Veena Hampapur: Billy received a life sentence without the possibility of parole and was sent to a maximum security prison. He believed he would never get out.
Billy Taing: We were talking about the era where Pete Wilson said, “There’s no parole policy,” and Grey Davis followed that through. So the idea was I’m pretty much done with any kind of freedom or just being able to see another daylight again, that was hard.
Veena Hampapur: In the 1980s and 90s, the US had pushed “tough on crime” policies that included more funding for prisons and harsher sentences such as mandatory minimum sentences and the three strikes law. By 1990, California led the way, increasing its prison population faster than any other state. These policies especially impacted low income men of color.
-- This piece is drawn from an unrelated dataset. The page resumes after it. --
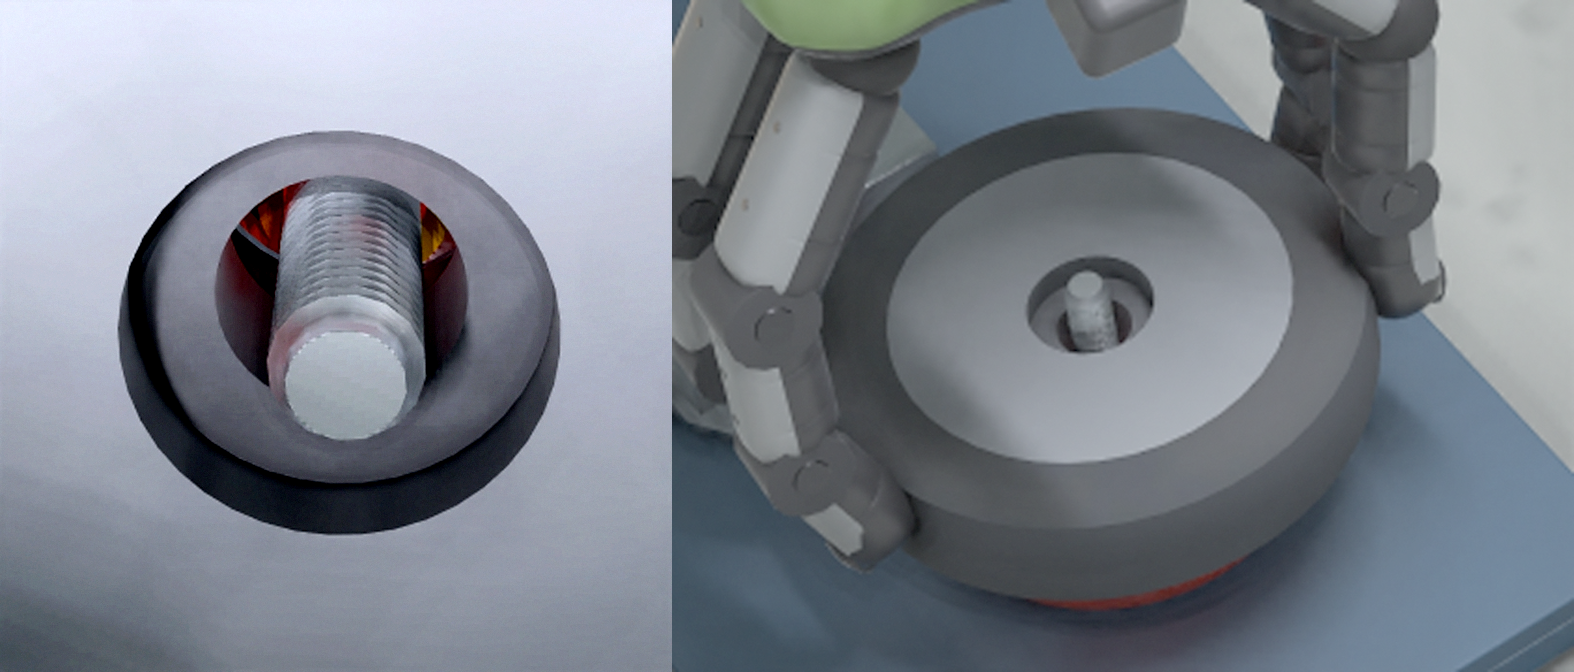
Billy Taing: The prison was very new at the time. I remember just being the first guy in my cell. the first time I stepped into that prison yard. I remember this big old gate closing behind me. I mean, just we’re closed in. We couldn’t even see any freeway. There was no sign of civilization besides just concrete walls and buildings. Entering my cell was the same. When the door closed behind me, I just felt that sense of despair. I remember just questioning myself, like, “How am I going to do this whole time? Back then, pretty much life means life, so there’s no hope of getting out.
Saba Waheed: One of the things that kept Billy going was his mother. But staying in touch with his family was difficult. Phone calls were expensive and it was hard for his mom to get to the prison to see him.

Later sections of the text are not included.